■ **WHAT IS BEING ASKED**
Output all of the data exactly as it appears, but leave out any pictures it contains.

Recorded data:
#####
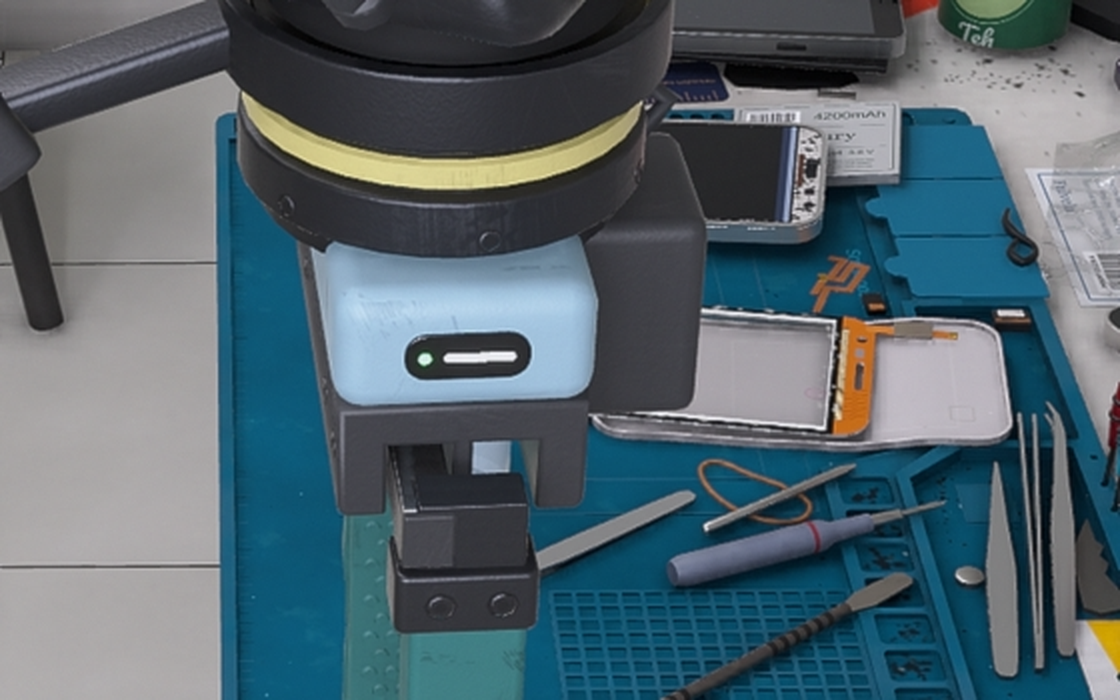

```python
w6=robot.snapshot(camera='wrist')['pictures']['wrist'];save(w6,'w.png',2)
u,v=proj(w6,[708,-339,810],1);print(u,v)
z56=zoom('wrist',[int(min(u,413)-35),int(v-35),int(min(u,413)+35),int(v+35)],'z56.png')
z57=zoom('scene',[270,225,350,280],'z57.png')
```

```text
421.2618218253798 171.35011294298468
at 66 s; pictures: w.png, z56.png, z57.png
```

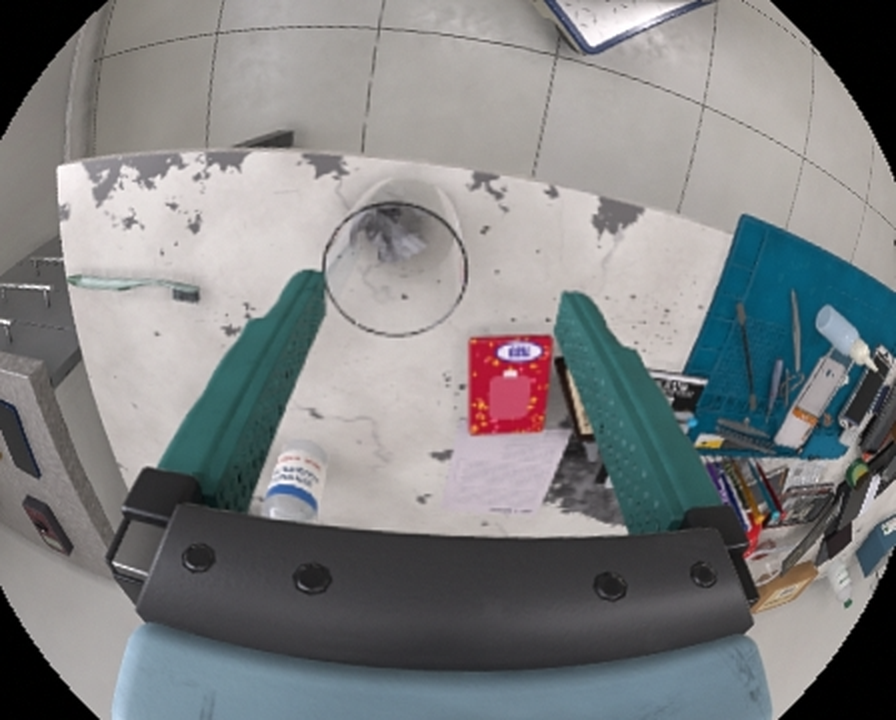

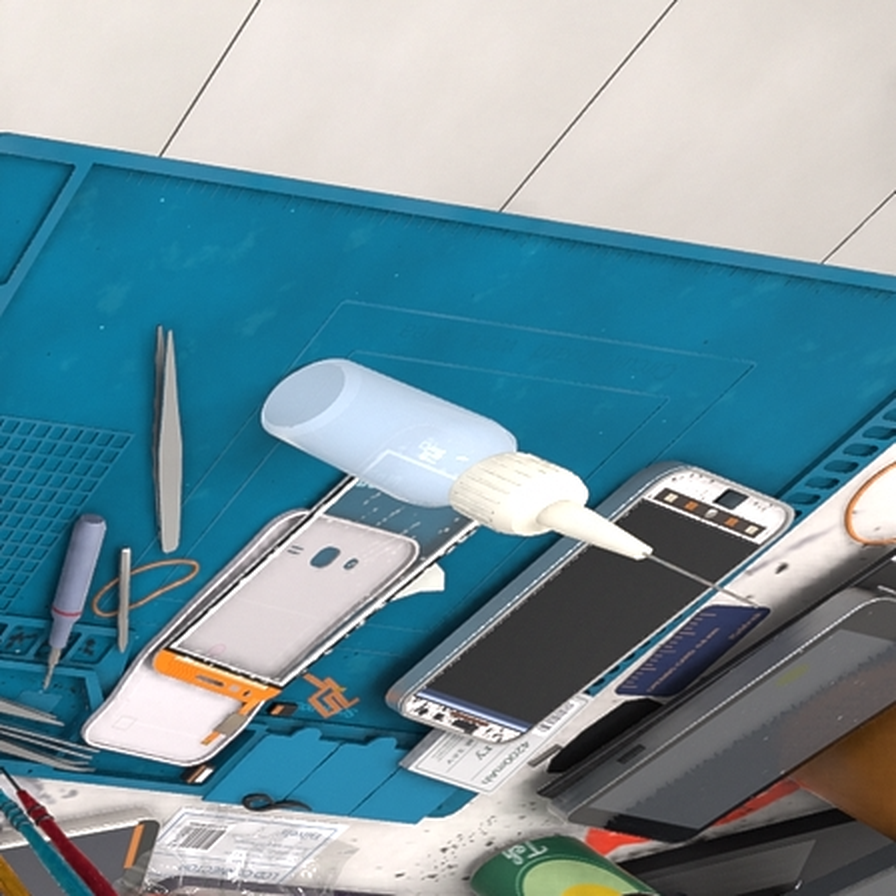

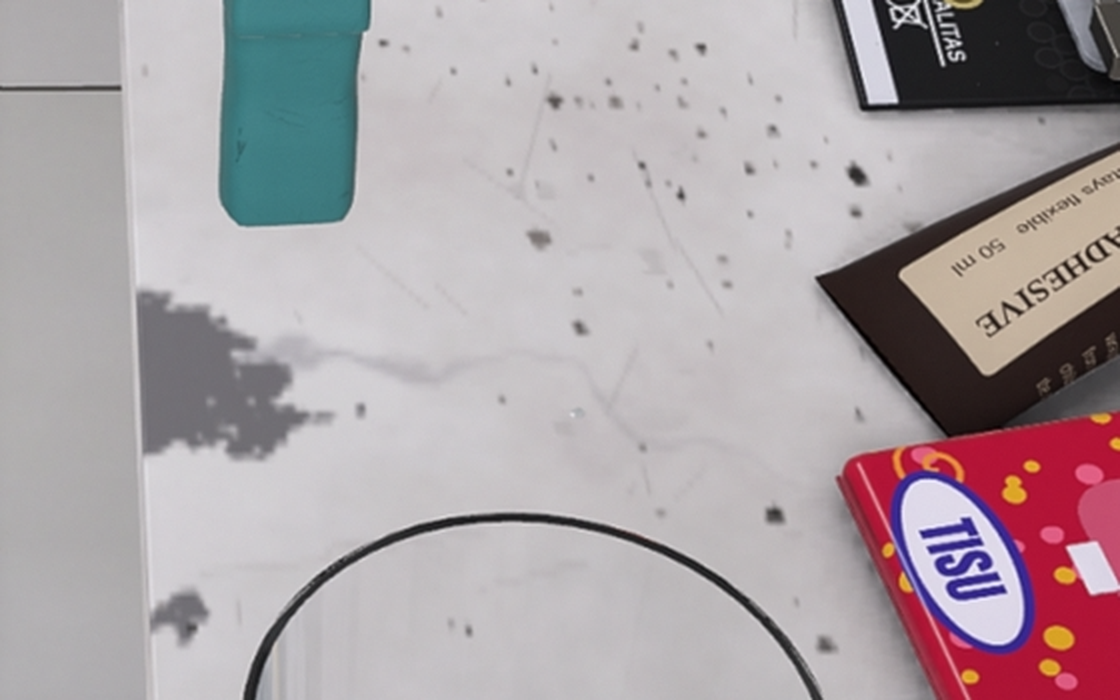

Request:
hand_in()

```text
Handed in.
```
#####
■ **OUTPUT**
```python
w6=robot.snapshot(camera='wrist')['pictures']['wrist'];save(w6,'w.png',2)
u,v=proj(w6,[708,-339,810],1);print(u,v)
z56=zoom('wrist',[int(min(u,413)-35),int(v-35),int(min(u,413)+35),int(v+35)],'z56.png')
z57=zoom('scene',[270,225,350,280],'z57.png')
```

```text
421.2618218253798 171.35011294298468
at 66 s; pictures: w.png, z56.png, z57.png
```




Request:
hand_in()

```text
Handed in.
```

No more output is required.